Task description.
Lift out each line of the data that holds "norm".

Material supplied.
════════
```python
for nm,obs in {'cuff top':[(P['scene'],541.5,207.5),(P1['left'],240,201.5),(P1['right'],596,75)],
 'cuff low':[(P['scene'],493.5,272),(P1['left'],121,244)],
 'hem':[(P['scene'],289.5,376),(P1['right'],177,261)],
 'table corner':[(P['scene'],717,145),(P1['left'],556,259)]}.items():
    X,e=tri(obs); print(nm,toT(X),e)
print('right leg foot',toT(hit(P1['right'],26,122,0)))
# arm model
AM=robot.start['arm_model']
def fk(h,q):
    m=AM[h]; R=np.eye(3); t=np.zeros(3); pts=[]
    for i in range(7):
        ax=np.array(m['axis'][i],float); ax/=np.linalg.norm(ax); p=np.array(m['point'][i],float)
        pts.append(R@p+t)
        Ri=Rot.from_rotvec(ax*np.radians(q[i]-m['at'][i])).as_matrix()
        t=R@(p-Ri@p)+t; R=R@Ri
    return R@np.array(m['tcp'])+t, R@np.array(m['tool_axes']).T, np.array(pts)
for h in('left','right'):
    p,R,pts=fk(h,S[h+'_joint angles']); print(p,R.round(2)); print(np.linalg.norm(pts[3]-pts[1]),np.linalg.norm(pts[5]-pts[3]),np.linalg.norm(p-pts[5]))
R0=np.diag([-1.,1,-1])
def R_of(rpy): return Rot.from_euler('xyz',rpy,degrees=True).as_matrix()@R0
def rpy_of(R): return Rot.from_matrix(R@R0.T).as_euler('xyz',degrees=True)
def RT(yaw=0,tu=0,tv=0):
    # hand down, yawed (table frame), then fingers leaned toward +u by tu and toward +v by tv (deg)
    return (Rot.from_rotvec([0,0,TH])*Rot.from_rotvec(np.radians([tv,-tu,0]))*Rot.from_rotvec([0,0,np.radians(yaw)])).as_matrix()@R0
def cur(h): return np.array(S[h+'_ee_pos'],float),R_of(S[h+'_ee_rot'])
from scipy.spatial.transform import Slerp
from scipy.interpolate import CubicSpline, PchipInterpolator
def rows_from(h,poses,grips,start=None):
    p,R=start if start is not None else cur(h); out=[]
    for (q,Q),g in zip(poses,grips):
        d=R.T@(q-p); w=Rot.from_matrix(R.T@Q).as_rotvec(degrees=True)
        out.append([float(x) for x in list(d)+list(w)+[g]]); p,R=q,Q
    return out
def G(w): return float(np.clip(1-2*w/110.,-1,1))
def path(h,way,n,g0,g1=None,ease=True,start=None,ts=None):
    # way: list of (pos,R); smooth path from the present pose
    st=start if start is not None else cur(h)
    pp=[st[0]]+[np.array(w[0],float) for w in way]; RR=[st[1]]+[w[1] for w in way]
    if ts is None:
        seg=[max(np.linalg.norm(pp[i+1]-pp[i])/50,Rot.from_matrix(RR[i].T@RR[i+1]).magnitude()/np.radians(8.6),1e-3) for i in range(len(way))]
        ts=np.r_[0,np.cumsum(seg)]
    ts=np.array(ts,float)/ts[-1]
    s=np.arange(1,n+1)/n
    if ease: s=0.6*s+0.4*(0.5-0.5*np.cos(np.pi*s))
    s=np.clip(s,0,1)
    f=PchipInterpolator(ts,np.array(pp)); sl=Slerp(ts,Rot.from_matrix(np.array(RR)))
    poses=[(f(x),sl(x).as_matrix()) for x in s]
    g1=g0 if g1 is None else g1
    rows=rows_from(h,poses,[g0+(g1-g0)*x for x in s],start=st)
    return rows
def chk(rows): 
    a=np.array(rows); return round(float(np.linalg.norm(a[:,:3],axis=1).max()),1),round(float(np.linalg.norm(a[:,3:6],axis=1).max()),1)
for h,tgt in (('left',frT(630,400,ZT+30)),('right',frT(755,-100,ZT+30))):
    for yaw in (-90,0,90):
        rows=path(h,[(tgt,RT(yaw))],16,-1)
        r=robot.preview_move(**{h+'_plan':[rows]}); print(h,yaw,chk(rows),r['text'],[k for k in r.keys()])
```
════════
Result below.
        ax=np.array(m['axis'][i],float); ax/=np.linalg.norm(ax); p=np.array(m['point'][i],float)
    p,R,pts=fk(h,S[h+'_joint angles']); print(p,R.round(2)); print(np.linalg.norm(pts[3]-pts[1]),np.linalg.norm(pts[5]-pts[3]),np.linalg.norm(p-pts[5]))
        seg=[max(np.linalg.norm(pp[i+1]-pp[i])/50,Rot.from_matrix(RR[i].T@RR[i+1]).magnitude()/np.radians(8.6),1e-3) for i in range(len(way))]
    a=np.array(rows); return round(float(np.linalg.norm(a[:,:3],axis=1).max()),1),round(float(np.linalg.norm(a[:,3:6],axis=1).max()),1)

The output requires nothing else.